Roundup: Government land isn’t a slam dunk

You have probably heard a lot of talk from both Pierre Poilievre and Jagmeet Singh about the federal government not doing enough about housing with the lands that they own. Poilievre is making grandiose promises about all the houses they’ll build on it, and all of the office towers they’ll convert, never mind that conversions are difficult and in many cases impossible because of how those buildings are structured, while Singh is demanding that any government-built housing on public land be “affordable,” never mind that there is still a need for market-priced housing, because otherwise wealthier households are competing for the same “affordable” spaces as low-income households if your supply is constrained. (Singh also believes that the federal government can build all of this housing on their own, as if they’ll hire the planners, architects and contractors on their own—not really feasible).

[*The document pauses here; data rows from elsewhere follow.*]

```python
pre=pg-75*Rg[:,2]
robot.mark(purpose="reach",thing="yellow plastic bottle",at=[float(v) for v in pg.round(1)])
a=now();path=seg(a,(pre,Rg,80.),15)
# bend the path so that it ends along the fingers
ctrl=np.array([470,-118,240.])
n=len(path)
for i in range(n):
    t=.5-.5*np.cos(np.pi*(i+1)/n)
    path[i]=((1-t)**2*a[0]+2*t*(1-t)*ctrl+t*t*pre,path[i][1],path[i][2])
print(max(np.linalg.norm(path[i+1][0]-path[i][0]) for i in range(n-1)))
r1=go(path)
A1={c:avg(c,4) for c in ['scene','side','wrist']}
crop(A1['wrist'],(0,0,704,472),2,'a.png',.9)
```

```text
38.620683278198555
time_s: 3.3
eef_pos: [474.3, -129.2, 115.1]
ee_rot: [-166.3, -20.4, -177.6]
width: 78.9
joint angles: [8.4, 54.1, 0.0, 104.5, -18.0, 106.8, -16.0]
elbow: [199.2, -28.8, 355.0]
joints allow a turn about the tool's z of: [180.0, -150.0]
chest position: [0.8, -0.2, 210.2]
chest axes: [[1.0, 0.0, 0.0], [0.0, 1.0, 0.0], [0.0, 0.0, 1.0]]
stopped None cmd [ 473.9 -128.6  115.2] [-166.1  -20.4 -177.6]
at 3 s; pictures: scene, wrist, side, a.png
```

Meanwhile, just building on government-owned land is actually easier said than done. Why? Mike Moffatt lays out a lot of those reasons here:

https://twitter.com/MikePMoffatt/status/1726576778532340046

https://twitter.com/MikePMoffatt/status/1726577611722355121

https://twitter.com/MikePMoffatt/status/1726578211533054284

Ukraine Dispatch:

Ukrainian forces have been focused on containing attempted Russian advances near Bakhmut, while two people were killed in Russian shelling on Kherson. There was also a grenade blast that killed two in Kyiv, the cause of which remains unclear. Ukraine’s two top cyber defence officials have been sacked as an investigation into alleged embezzlement is ongoing in the cybersecurity agency.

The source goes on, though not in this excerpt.